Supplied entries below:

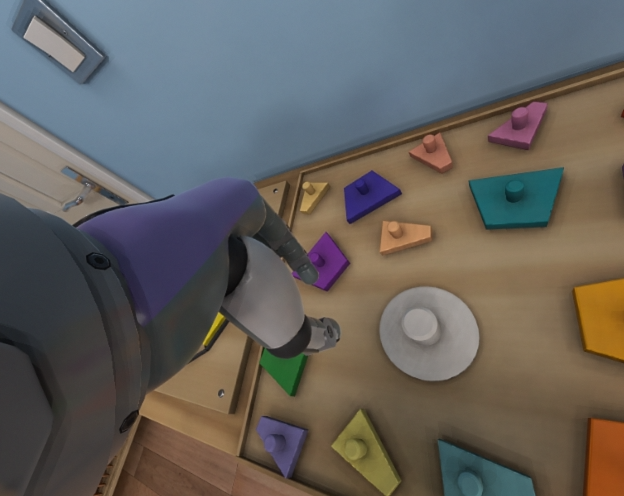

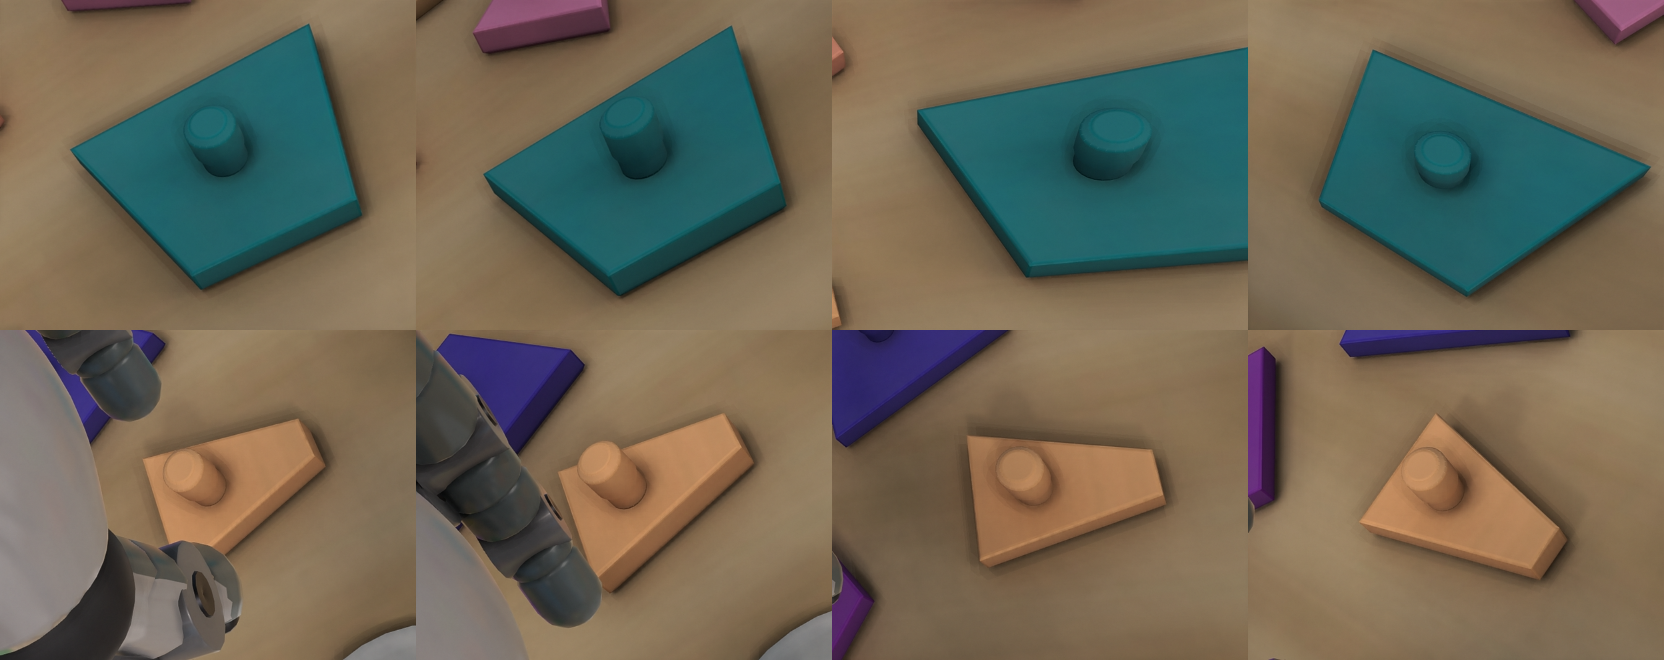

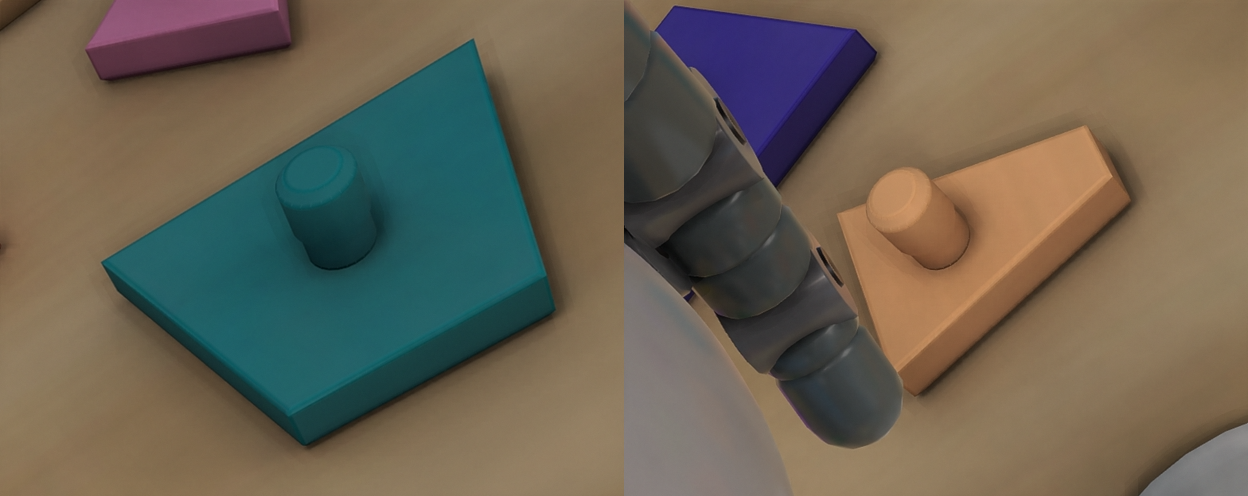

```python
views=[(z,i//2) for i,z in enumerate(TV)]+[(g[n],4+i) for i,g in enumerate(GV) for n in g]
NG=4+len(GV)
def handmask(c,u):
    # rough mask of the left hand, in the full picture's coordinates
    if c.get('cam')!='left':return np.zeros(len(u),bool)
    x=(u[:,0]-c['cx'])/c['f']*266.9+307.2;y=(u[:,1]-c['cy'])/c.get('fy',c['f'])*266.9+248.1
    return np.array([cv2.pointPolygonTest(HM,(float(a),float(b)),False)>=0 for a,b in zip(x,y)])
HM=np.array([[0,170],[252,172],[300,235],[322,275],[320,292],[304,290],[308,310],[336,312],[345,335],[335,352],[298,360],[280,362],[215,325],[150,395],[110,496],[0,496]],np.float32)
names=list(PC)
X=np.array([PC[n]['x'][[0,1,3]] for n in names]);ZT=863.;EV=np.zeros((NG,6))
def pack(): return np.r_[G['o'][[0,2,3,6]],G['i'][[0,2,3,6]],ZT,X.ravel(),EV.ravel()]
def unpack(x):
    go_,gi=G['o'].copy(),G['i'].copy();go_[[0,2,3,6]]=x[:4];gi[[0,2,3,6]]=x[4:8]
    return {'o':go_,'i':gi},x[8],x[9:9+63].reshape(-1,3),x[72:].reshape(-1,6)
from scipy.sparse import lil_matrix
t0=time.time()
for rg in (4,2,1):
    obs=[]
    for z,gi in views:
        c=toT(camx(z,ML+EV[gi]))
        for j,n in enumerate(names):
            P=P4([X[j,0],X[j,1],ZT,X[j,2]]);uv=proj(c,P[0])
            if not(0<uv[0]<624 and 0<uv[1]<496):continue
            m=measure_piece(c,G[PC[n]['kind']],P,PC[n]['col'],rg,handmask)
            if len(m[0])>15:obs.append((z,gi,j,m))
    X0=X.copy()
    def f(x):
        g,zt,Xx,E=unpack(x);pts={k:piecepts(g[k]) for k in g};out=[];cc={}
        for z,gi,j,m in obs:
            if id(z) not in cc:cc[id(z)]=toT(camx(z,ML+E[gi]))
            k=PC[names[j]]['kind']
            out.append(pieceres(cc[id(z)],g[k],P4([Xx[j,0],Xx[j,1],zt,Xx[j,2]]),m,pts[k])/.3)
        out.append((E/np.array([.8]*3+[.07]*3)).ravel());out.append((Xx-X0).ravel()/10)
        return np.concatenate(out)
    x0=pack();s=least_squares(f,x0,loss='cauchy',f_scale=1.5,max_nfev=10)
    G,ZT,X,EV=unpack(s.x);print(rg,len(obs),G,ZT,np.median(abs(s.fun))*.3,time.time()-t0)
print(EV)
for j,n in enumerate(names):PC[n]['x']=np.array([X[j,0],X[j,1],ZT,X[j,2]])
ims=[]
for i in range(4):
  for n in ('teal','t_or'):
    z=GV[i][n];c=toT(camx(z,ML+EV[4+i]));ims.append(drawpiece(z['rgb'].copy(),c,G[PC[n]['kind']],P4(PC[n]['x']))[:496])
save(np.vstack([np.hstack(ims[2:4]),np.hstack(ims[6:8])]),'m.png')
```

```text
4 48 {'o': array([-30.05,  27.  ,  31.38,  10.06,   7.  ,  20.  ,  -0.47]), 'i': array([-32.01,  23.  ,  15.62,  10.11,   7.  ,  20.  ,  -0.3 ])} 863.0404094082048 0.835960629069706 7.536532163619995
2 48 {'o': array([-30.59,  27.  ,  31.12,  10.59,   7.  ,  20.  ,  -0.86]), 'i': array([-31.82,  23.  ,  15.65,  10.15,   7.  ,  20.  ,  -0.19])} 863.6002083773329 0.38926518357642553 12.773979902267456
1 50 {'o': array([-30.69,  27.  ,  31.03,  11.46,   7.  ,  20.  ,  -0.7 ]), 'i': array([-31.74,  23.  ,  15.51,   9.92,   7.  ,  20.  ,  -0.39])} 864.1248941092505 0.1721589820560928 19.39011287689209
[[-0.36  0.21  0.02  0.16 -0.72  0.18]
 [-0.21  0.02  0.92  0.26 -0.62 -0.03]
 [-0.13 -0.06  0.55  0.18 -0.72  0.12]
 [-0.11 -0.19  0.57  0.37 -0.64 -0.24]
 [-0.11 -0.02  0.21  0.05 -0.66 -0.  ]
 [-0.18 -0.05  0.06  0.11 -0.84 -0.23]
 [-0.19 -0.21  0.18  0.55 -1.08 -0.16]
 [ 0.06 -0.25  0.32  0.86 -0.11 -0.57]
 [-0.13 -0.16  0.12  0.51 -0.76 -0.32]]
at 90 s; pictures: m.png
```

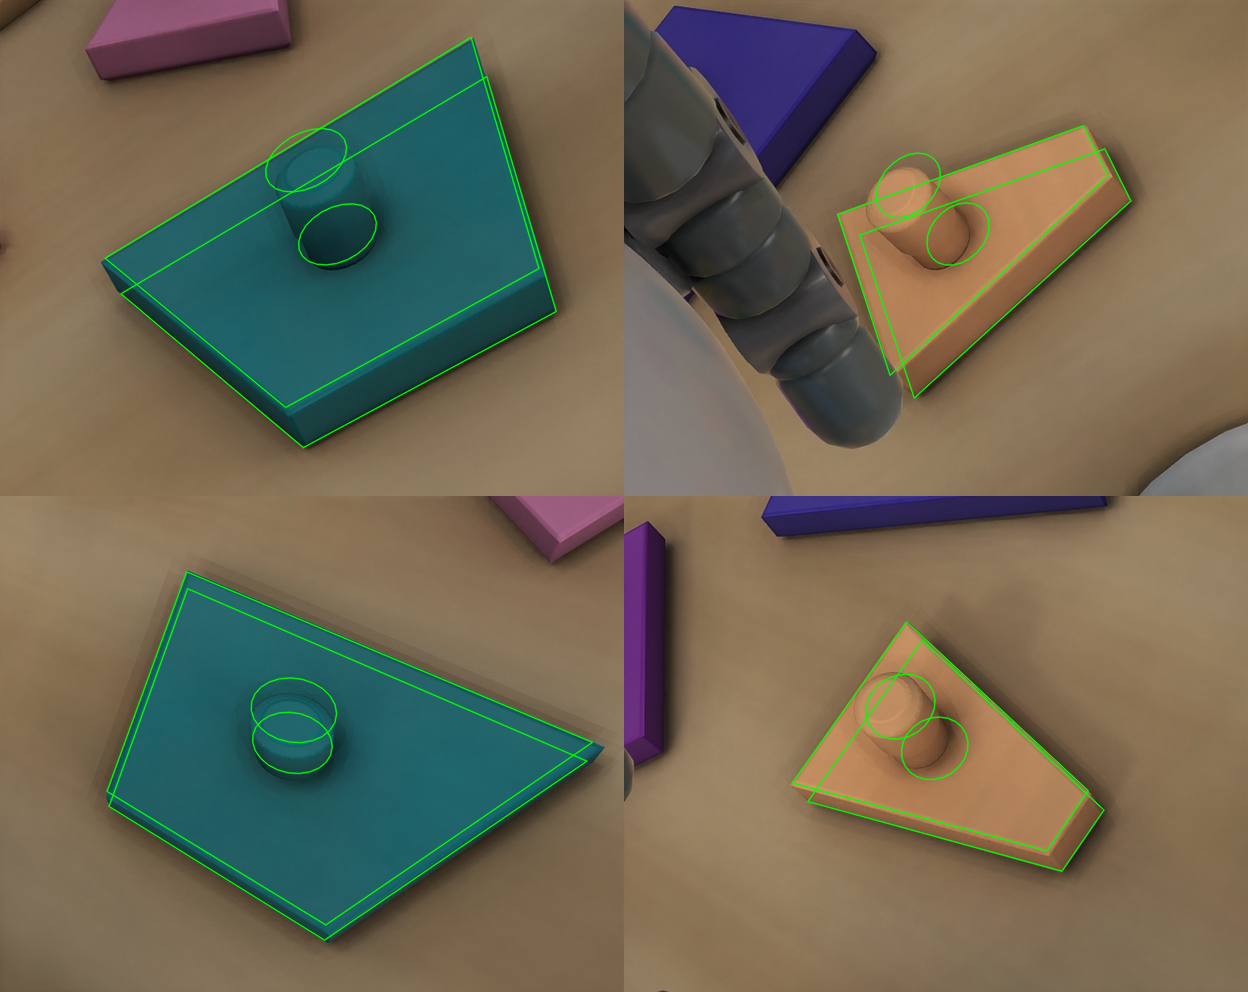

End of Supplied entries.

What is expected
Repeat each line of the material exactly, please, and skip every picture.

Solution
```python
views=[(z,i//2) for i,z in enumerate(TV)]+[(g[n],4+i) for i,g in enumerate(GV) for n in g]
NG=4+len(GV)
def handmask(c,u):
    # rough mask of the left hand, in the full picture's coordinates
    if c.get('cam')!='left':return np.zeros(len(u),bool)
    x=(u[:,0]-c['cx'])/c['f']*266.9+307.2;y=(u[:,1]-c['cy'])/c.get('fy',c['f'])*266.9+248.1
    return np.array([cv2.pointPolygonTest(HM,(float(a),float(b)),False)>=0 for a,b in zip(x,y)])
HM=np.array([[0,170],[252,172],[300,235],[322,275],[320,292],[304,290],[308,310],[336,312],[345,335],[335,352],[298,360],[280,362],[215,325],[150,395],[110,496],[0,496]],np.float32)
names=list(PC)
X=np.array([PC[n]['x'][[0,1,3]] for n in names]);ZT=863.;EV=np.zeros((NG,6))
def pack(): return np.r_[G['o'][[0,2,3,6]],G['i'][[0,2,3,6]],ZT,X.ravel(),EV.ravel()]
def unpack(x):
    go_,gi=G['o'].copy(),G['i'].copy();go_[[0,2,3,6]]=x[:4];gi[[0,2,3,6]]=x[4:8]
    return {'o':go_,'i':gi},x[8],x[9:9+63].reshape(-1,3),x[72:].reshape(-1,6)
from scipy.sparse import lil_matrix
t0=time.time()
for rg in (4,2,1):
    obs=[]
    for z,gi in views:
        c=toT(camx(z,ML+EV[gi]))
        for j,n in enumerate(names):
            P=P4([X[j,0],X[j,1],ZT,X[j,2]]);uv=proj(c,P[0])
            if not(0<uv[0]<624 and 0<uv[1]<496):continue
            m=measure_piece(c,G[PC[n]['kind']],P,PC[n]['col'],rg,handmask)
            if len(m[0])>15:obs.append((z,gi,j,m))
    X0=X.copy()
    def f(x):
        g,zt,Xx,E=unpack(x);pts={k:piecepts(g[k]) for k in g};out=[];cc={}
        for z,gi,j,m in obs:
            if id(z) not in cc:cc[id(z)]=toT(camx(z,ML+E[gi]))
            k=PC[names[j]]['kind']
            out.append(pieceres(cc[id(z)],g[k],P4([Xx[j,0],Xx[j,1],zt,Xx[j,2]]),m,pts[k])/.3)
        out.append((E/np.array([.8]*3+[.07]*3)).ravel());out.append((Xx-X0).ravel()/10)
        return np.concatenate(out)
    x0=pack();s=least_squares(f,x0,loss='cauchy',f_scale=1.5,max_nfev=10)
    G,ZT,X,EV=unpack(s.x);print(rg,len(obs),G,ZT,np.median(abs(s.fun))*.3,time.time()-t0)
print(EV)
for j,n in enumerate(names):PC[n]['x']=np.array([X[j,0],X[j,1],ZT,X[j,2]])
ims=[]
for i in range(4):
  for n in ('teal','t_or'):
    z=GV[i][n];c=toT(camx(z,ML+EV[4+i]));ims.append(drawpiece(z['rgb'].copy(),c,G[PC[n]['kind']],P4(PC[n]['x']))[:496])
save(np.vstack([np.hstack(ims[2:4]),np.hstack(ims[6:8])]),'m.png')
```

```text
4 48 {'o': array([-30.05,  27.  ,  31.38,  10.06,   7.  ,  20.  ,  -0.47]), 'i': array([-32.01,  23.  ,  15.62,  10.11,   7.  ,  20.  ,  -0.3 ])} 863.0404094082048 0.835960629069706 7.536532163619995
2 48 {'o': array([-30.59,  27.  ,  31.12,  10.59,   7.  ,  20.  ,  -0.86]), 'i': array([-31.82,  23.  ,  15.65,  10.15,   7.  ,  20.  ,  -0.19])} 863.6002083773329 0.38926518357642553 12.773979902267456
1 50 {'o': array([-30.69,  27.  ,  31.03,  11.46,   7.  ,  20.  ,  -0.7 ]), 'i': array([-31.74,  23.  ,  15.51,   9.92,   7.  ,  20.  ,  -0.39])} 864.1248941092505 0.1721589820560928 19.39011287689209
[[-0.36  0.21  0.02  0.16 -0.72  0.18]
 [-0.21  0.02  0.92  0.26 -0.62 -0.03]
 [-0.13 -0.06  0.55  0.18 -0.72  0.12]
 [-0.11 -0.19  0.57  0.37 -0.64 -0.24]
 [-0.11 -0.02  0.21  0.05 -0.66 -0.  ]
 [-0.18 -0.05  0.06  0.11 -0.84 -0.23]
 [-0.19 -0.21  0.18  0.55 -1.08 -0.16]
 [ 0.06 -0.25  0.32  0.86 -0.11 -0.57]
 [-0.13 -0.16  0.12  0.51 -0.76 -0.32]]
at 90 s; pictures: m.png
```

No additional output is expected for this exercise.